Mark Ellmann auf dem Ostermarsch in Berlin am 19. April

Militarisierung und reaktionärer Staatsumbau gehen Hand in Hand

Mark Ellmann

Wir dokumentieren die Rede von Mark Ellmann, gehalten auf dem Ostermarsch in Berlin am 19. April in voller Länge. Ellmann koordiniert die Aktivitäten der GEW Bayern gegen das Gesetz zur Förderung der Bundeswehr und ist UZ-Autor. Für bessere Lesbarkeit haben wir die Rede bearbeitet.

Mein Name ist Mark Ellmann, ich bin in der Friedensbewegung in München aktiv, unter anderem gegen die sogenannte „Sicherheitskonferenz“. In der Bildungsgewerkschaft GEW Bayern habe ich die Aktivitäten gegen das Bayerische Bundeswehrgesetz koordiniert. Danke an die Friko Berlin für die Einladung, und danke an Euch, dass ihr mir zuhört.
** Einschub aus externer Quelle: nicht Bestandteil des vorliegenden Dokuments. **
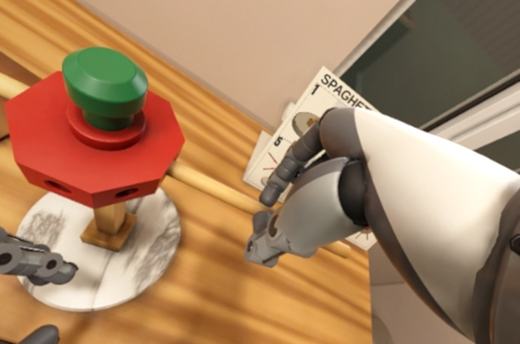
Liebe Friedensfreunde, liebe Kollegen, es gibt in München eine Gewerkschaftsinitiative, in der üben wir, Kolleginnen und Kollegen vor allem aus ver.di, GEW und IG Metall, den Schulterschluss zwischen Gewerkschaften und Friedensbewegung. Für unsere Aktivitäten im Rahmen der Tarifrunde der Öffentlichen Dienste von Bund und Kommune ist dieser Schulterschluss wichtig. Anstatt sowohl „Verteidigungsfähigkeit“, also Aufrüstung, als auch Soziales zu fordern, nennt sich unsere Münchner Initiative „Soziales rauf! Rüstung runter!“.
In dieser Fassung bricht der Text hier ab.